John Barnes has never been one to hide behind the easy answer. Faced with questions about Liverpool’s next steps under Arne Slot, the former Anfield winger cut straight through the transfer noise: stop looking at the market, start looking at the dressing room.

For Barnes, the temptation to spend big is a distraction, not a solution.

“The solution to the problem isn’t just signing players because we have players here,” he said, speaking to Betfred.

He pointed directly at the names already on the books: Alexander Isak, Hugo Ekitike and highly rated youngster Rio Ngumoha. If Liverpool keep recruiting in those areas, he asked, what happens to them?

“We don’t need to sign anybody as far as I’m concerned because we need to work with what we have.
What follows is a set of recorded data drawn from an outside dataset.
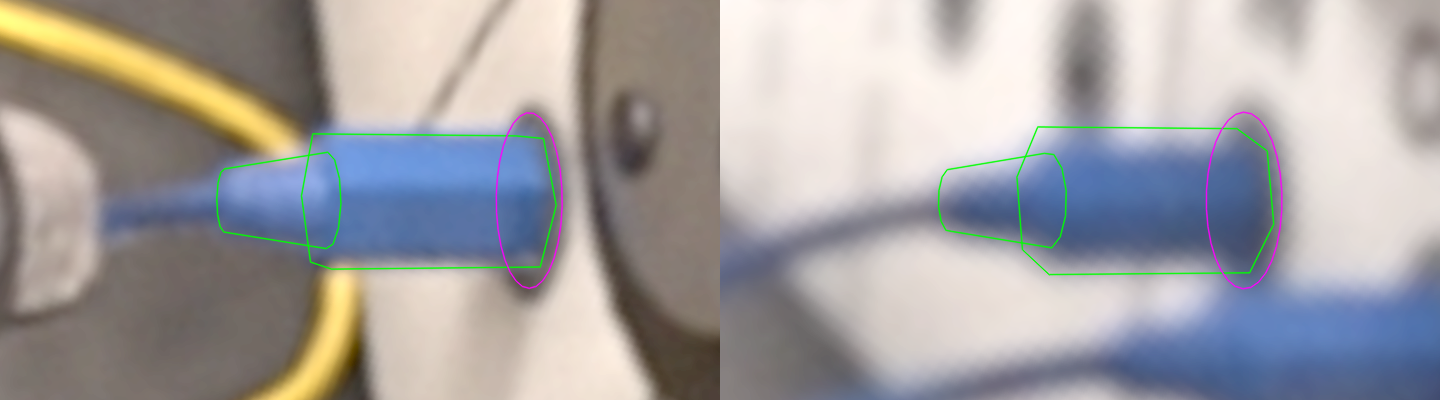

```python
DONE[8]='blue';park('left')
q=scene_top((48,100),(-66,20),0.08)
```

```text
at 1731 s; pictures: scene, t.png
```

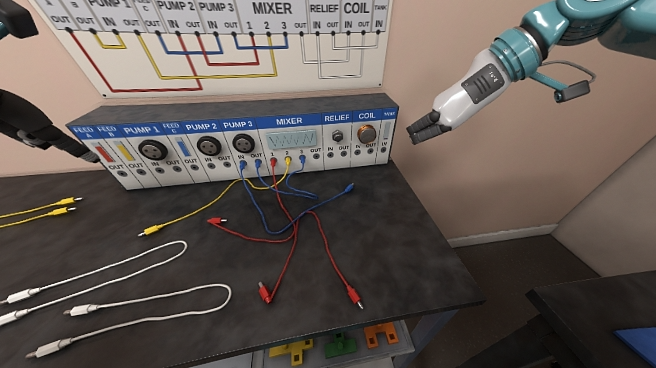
We need to get the balance right, we need to get the blend right,” he argued, pushing back against the idea that every tactical issue can be fixed by another big-name arrival.
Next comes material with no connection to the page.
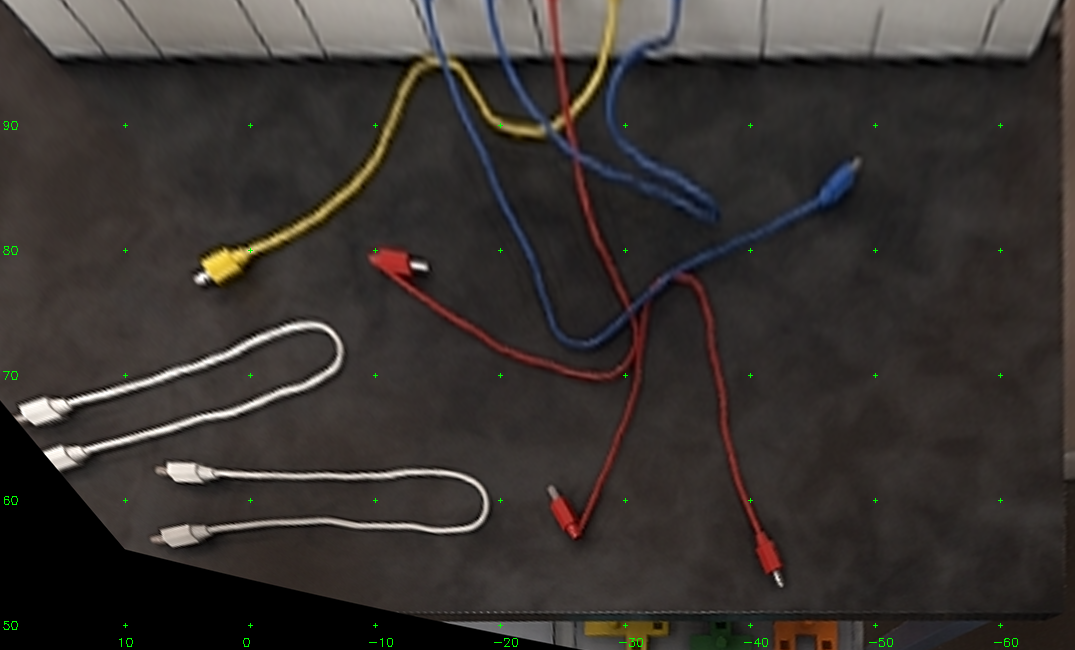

The pressure of a new era, he suggested, has only fuelled a familiar reflex. Linked moves, rumours, shopping lists. Jarrod Bowen’s name has already been thrown into the mix following West Ham United’s relegation, but Barnes sees that as another example of the game’s obsession with the next signing rather than the next solution on the training ground.

“Unfortunately people believe the solution to any problem is just to keep signing more players,” he said.

For him, Slot’s real test lies not in how many players he brings through the door, but in how well he moulds what is already there. “I think what we have already is enough and I’m sure they can all stick together and work together.”

That theme of authority and identity ran straight into Barnes’ verdict on Mohamed Salah’s farewell and the tension around his recent comments.

Slot’s decision to start Salah at Anfield, alongside Andy Robertson, for what is set to be the Egyptian’s last game at the stadium drew firm approval from Barnes. On the touchline, a new manager. On the pitch, one of the club’s modern greats bowing out.

“Absolutely, Slot did the right thing,” Barnes said. Salah is going, so the equation felt simple to him: give the forward his moment, give the supporters their goodbye, and allow one of Liverpool’s defining players of the era to leave on a high.

The performance and the occasion delivered that. The build-up, in Barnes’ eyes, did not.

“But I think Mo was wrong to do what he did and what he said,” he added, turning to the Egyptian’s remarks about Liverpool’s style and the legacy of Jurgen Klopp.

Barnes took issue with the idea that any Liverpool manager must effectively pledge allegiance to Klopp’s “heavy metal football” as a non-negotiable principle.

“If you analyse what Mo said, he’s saying that any Liverpool manager needs to be subservient to the way Jurgen Klopp played as a non-negotiable, which is rubbish,” Barnes said, bluntly.

For him, the job description at Anfield is clear: the manager leads, the manager defines the football.

“Any manager at Liverpool needs to say they’re doing it their way, not Jurgen’s way,” he insisted. To present Klopp’s approach as sacred ground, untouchable and compulsory, crossed a line in Barnes’ view.

“For Mo to say that ‘heavy metal football’ is a non-negotiable is crazy and ridiculous, so he was wrong to say it.”

Slot, he felt, handled the situation with exactly the sort of calm authority Liverpool now require. No public feud, no grand statement. Just a team sheet that included Salah, a performance that gave Anfield its farewell, and a quiet assertion of control.

“I think Arne Slot was the bigger man to give Mo his send-off for being a great servant,” Barnes said.

One era has ended, another has begun, and the lines are already being drawn: between spending and coaching, between past and present, between a club that worshipped Klopp’s chaos and a manager determined to write his own script.